Why blog? Why bother? Why write?
Okay, I admit I have a problem of getting bored easily and this medium continually loses its appeal. Blogging used to be a bit of therapy, a bit of a rush (ah, to self-publish and say "look at me!") and ultimately a way for me to share my new maternal world with my faraway friends. Precisely one year ago I mentioned that Facebook Kidnapped My Mojo (if there was any mojo to begin with - it was brief), and I think ultimately that holds true today. I just can't kick the habit FB habit, despite the nasty ways FB has changed it's interfaces, how the ads are infiltrating my "newsfeed", and how I no longer manage to handwrite letters, or even call people on the "land line".

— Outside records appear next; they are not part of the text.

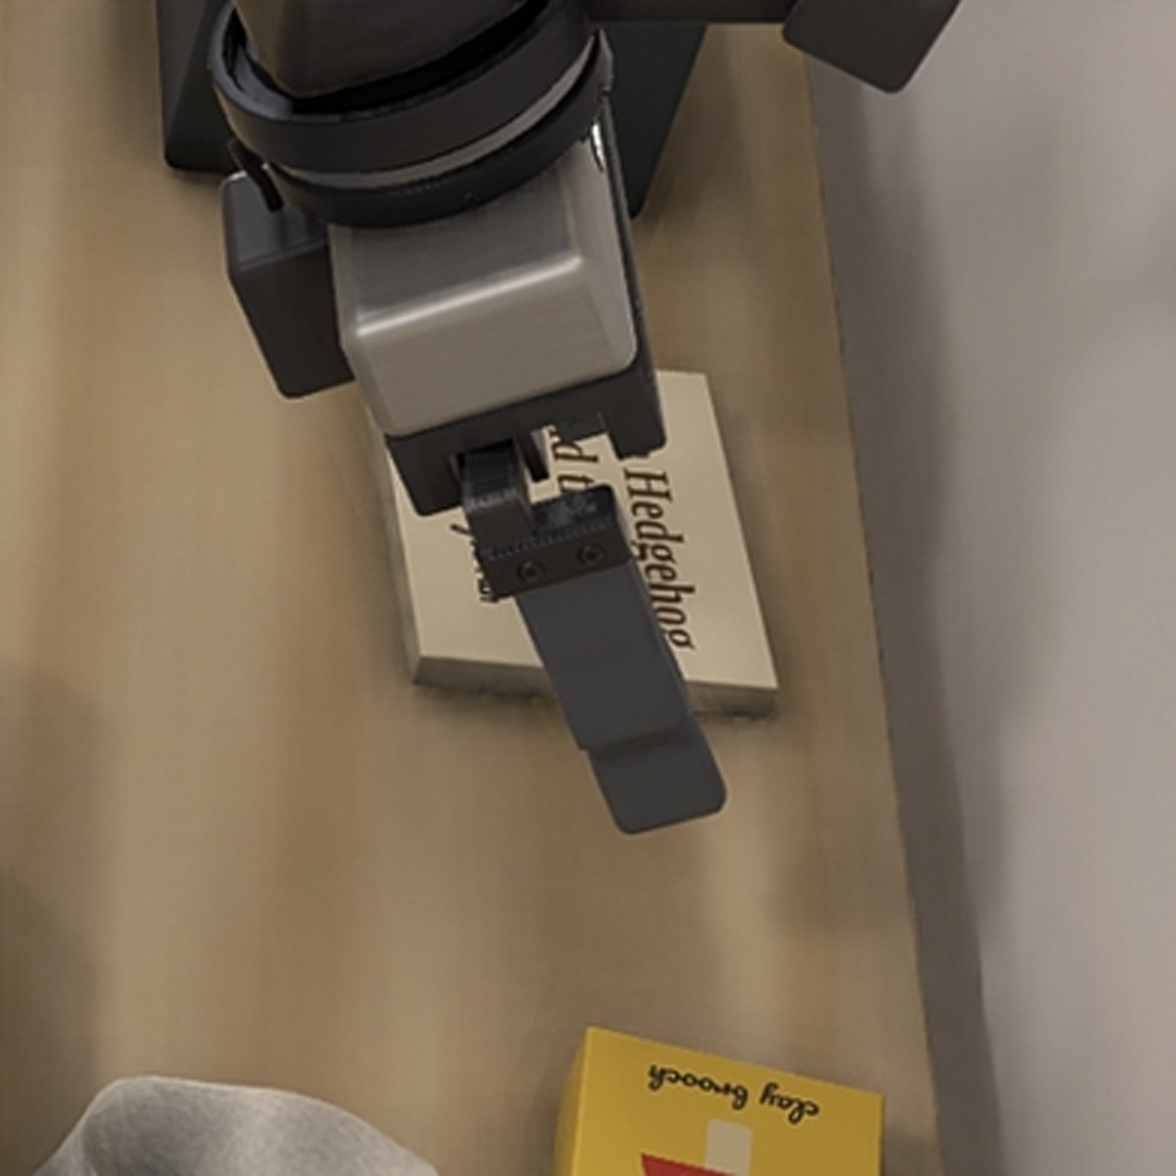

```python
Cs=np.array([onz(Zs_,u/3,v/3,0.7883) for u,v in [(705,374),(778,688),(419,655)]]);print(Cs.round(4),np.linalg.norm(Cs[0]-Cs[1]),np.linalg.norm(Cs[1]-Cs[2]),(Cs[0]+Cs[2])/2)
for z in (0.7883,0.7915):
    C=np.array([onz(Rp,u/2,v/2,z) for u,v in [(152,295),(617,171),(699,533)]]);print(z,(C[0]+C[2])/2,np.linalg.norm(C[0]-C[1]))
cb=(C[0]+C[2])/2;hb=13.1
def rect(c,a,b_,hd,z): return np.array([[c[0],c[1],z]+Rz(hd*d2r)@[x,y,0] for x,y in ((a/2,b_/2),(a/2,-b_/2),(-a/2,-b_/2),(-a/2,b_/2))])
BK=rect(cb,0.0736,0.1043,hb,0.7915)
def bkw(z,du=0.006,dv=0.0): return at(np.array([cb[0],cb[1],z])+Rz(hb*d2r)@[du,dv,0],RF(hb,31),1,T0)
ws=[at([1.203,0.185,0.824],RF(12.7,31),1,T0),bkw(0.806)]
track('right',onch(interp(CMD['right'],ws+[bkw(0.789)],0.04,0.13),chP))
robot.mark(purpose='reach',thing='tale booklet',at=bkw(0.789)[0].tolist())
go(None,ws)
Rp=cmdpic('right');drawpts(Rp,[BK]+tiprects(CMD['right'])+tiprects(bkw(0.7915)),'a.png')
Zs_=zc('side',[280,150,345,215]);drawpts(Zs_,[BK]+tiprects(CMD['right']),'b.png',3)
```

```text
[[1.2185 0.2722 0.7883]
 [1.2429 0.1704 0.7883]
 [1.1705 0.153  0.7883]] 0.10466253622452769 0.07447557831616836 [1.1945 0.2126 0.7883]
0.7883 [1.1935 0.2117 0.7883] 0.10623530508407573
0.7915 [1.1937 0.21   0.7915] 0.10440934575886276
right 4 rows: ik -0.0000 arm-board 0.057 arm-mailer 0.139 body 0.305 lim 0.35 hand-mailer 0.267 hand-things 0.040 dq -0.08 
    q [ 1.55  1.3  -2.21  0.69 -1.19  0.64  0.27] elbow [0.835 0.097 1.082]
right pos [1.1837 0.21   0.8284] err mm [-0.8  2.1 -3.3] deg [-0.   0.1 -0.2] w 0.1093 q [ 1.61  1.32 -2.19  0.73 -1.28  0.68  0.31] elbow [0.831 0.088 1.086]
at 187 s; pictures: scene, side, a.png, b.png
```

Long ago there was a funny thing called Time... I used to know it well. We were good friends and we got in SO much trouble together - like when we would stay up all night eating candy and finishing a take-home exam. Or when we would totally ignore responsibility and bonk our boyfriend silly into the wee hours of the morning. Yeah. Time and I were tight. I mean, we fought and all. Like during my freshman year in college when I was all pissed off about how Time wouldn't add an extra day of the weekend for me (I wanted an 8th day desperately and Time said, "Sorry muthafuckah!" and laughed while I could barely wake up on Mondays). I'm still having trouble forgiving Time for holding my twins in my uterus for 38.5 weeks - making me so sick - but perhaps that was really a blessing. After having two infants, Time decided to warp itself - A LOT. Payback... for not using Time effectively.

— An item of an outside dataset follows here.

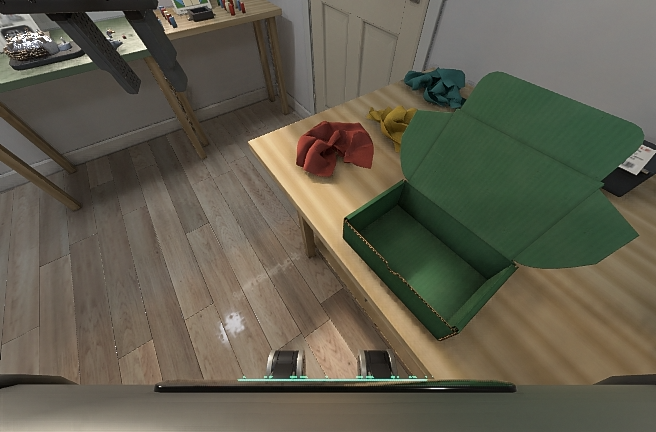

In the eight years since my babies were born, we have gone from a world with some social media, to a world where not having social media in your pocket might seem empty or extremist. (If you have not picked up a copy of "Hamlet's Blackberry: Building a Good Life in the Digital Age " by William Powers, I highly recommend it. It touches on all of these points that I'm making really...) Today I am struggling to find that perfect balance for my kids (totally impossible) where they get just enough screen time, and just enough play time to make them decidedly "normal" - whatever the f that means.
Actually, wait. I'll be totally honest. Screen time is pretty much my money in the bank for bribery. It's like allowance money - do your part to help out in the house and you get your screen reward. Ugh. How did I become such a bore?

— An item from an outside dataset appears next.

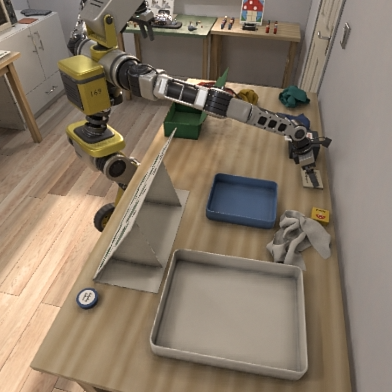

I get antsy and irritated thinking about the responsibility of continually changing passwords and parental controls... and staying ahead of kid pace. My brother warns me that middle school with girls is difficult to navigate, with continual texting and all kinds of social garbage that makes me feel gross just imagining it. To make matters worse, the head of our kids' school just told us that by 2014 they plan to make the 5-12th grades BYOD (Bring Your Own Device): laptop or tablet to "enhance the modes of learning and sharing in the classroom". I'm still thinking about my TI- 81 Graphing Calculator from 1993 that had such nice buttons to press... (Cue music: "Memory" from Cats.)
So why the smashed lollipop?
It's a visual poem I wrote about damaged, sweet, beautiful things in the sunshine.